Dalam sambutannya, Gubernur Anwar Hafid menyampaikan apresiasi kepada seluruh elemen yang terlibat dalam penyelenggaraan FTT 2025. Ia menekankan bahwa pemerintah provinsi tetap konsisten mendukung sektor pariwisata dan UMKM, meskipun kondisi anggaran belum sepenuhnya ideal.
Gubernur juga menyoroti kebutuhan peningkatan konektivitas wilayah pesisir Teluk Tomini. Ia menegaskan pentingnya menghidupkan kembali jalur pelayaran Toboli–Togean serta optimalisasi pelabuhan feri Toboli–Wakai, sebagai langkah strategis memperkuat arus wisatawan dan aktivitas ekonomi. Termasuk di dalamnya pembangunan sarana pendukung seperti hotel dan fasilitas akomodasi lainnya.
“Festival ini tidak hanya wadah seni dan hiburan, tetapi juga ruang tumbuh bagi UMKM dan penggerak ekonomi di daerah pesisir,” tegasnya.
Bupati Parigi Moutong, Erwin Burase, turut memberikan sambutan dalam acara pembukaan. Ia mengapresiasi dukungan pemerintah provinsi, kementerian, serta para mitra yang telah berkontribusi dalam penyelenggaraan FTT.

Bupati menilai FTT 2025 membawa pesan kuat mengenai identitas budaya, pelestarian ekologi pesisir, dan ruang kreatif bagi masyarakat. Tahun ini, festival mengusung tema “Hadiah dari Laut”, sebuah ajakan untuk menjaga keberlanjutan sumber daya bahari sekaligus merayakan kekayaan budaya di sekitar Teluk Tomini.
Tema tersebut diwujudkan melalui berbagai agenda, di antaranya Fashion Carnival bernuansa laut, pertunjukan seni, seminar maritim, aksi pelestarian terumbu karang, serta pameran UMKM yang melibatkan pelaku usaha dari berbagai kecamatan.
“Kami ingin budaya tetap tumbuh, ekonomi kreatif semakin kuat, dan anak muda memiliki ruang untuk menghasilkan karya terbaiknya,” ujar Bupati Erwin.
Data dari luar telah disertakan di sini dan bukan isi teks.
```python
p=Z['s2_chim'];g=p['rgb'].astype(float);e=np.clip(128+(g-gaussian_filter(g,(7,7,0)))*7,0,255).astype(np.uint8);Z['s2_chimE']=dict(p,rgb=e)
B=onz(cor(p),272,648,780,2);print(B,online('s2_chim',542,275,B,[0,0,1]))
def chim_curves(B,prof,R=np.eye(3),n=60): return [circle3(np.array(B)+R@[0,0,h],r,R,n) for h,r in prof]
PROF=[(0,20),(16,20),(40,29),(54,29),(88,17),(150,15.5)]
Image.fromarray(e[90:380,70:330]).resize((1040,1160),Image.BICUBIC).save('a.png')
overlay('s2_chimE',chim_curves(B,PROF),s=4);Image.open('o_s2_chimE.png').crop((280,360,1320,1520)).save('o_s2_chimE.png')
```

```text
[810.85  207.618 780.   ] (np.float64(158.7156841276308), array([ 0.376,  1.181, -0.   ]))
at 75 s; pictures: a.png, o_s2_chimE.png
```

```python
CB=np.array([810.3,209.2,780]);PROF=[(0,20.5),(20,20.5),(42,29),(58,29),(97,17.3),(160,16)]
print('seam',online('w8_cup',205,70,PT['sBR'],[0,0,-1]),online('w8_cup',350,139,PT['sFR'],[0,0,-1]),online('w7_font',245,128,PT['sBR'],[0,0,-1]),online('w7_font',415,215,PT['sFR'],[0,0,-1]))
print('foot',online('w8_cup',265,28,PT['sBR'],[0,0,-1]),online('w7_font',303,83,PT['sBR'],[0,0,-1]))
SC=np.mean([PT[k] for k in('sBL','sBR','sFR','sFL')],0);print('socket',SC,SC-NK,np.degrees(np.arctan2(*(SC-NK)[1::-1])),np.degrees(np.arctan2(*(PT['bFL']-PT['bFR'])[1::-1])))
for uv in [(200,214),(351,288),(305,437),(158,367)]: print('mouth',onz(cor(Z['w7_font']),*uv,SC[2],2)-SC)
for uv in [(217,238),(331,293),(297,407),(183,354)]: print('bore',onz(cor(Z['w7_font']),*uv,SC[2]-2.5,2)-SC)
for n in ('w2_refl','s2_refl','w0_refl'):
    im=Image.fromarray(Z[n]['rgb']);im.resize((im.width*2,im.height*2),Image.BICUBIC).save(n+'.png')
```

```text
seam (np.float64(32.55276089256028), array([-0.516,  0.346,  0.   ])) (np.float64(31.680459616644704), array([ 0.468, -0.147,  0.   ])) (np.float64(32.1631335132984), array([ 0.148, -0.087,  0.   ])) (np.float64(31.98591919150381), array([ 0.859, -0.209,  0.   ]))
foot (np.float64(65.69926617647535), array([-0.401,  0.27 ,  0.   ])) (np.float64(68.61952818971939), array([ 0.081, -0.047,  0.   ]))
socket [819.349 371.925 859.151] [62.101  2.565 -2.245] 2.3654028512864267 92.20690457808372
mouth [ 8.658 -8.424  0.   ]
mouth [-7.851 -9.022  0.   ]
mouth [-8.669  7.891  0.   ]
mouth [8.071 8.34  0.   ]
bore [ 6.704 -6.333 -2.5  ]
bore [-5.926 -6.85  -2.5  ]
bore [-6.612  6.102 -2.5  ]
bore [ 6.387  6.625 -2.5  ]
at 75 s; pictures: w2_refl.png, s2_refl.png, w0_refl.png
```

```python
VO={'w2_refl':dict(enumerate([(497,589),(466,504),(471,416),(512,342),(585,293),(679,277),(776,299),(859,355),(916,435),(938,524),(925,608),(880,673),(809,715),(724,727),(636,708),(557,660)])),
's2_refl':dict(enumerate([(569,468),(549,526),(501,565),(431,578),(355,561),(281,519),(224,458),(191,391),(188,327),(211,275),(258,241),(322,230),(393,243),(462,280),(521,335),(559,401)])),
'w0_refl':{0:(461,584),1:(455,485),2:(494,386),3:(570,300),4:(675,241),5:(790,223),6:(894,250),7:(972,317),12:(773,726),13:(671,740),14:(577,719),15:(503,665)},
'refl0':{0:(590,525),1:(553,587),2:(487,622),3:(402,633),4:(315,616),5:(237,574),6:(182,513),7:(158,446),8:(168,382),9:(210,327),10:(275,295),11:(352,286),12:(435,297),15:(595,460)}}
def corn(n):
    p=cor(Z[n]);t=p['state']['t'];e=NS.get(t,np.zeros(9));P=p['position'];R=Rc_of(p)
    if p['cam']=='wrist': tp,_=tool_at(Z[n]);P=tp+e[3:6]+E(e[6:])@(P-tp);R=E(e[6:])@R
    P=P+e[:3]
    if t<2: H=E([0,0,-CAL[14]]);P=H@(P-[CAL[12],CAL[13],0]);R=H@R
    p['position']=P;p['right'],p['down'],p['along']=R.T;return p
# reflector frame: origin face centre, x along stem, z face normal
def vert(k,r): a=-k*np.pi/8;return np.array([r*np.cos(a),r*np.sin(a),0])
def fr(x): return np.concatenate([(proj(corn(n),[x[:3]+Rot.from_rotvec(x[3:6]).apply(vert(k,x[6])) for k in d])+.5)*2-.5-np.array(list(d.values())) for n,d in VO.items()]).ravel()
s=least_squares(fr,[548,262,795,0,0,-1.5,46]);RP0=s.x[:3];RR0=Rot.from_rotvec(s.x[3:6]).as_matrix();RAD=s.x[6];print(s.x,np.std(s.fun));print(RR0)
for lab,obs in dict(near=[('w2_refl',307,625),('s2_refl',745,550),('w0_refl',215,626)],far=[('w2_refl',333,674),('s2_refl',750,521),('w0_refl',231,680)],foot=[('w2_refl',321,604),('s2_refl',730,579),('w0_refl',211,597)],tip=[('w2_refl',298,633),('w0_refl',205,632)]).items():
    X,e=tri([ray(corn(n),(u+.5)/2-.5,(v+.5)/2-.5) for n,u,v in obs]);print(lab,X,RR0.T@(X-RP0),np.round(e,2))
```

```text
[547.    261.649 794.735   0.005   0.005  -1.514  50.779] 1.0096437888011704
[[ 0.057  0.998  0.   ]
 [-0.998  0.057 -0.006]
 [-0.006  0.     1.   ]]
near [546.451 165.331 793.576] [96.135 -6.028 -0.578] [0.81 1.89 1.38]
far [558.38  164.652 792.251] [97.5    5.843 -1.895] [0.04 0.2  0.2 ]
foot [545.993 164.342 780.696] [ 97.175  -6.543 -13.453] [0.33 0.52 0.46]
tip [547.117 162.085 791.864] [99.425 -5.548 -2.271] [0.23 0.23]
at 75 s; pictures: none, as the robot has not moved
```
Malam pembukaan FTT 2025 semakin semarak dengan penampilan Gelar Karya Gerakan Seniman Masuk Sekolah (GSMS) yang melibatkan puluhan siswa dari berbagai sekolah di Parigi Moutong. Beragam atraksi lainnya turut memeriahkan acara, mulai dari pameran foto, stand UMKM, pertunjukan musik, hingga penampilan artis nasional.
Antusiasme masyarakat sangat tinggi. Ribuan pengunjung memadati area festival untuk menikmati hiburan sekaligus mendukung pelaku usaha lokal. FTT kembali menjadi ajang promosi besar bagi potensi bahari, budaya, dan ekonomi kreatif Parigi Moutong.
Dengan bangkitnya kembali Festival Teluk Tomini pada tahun ini, Parigi Moutong kian menegaskan diri sebagai destinasi unggulan di Sulawesi Tengah yang terus berkembang.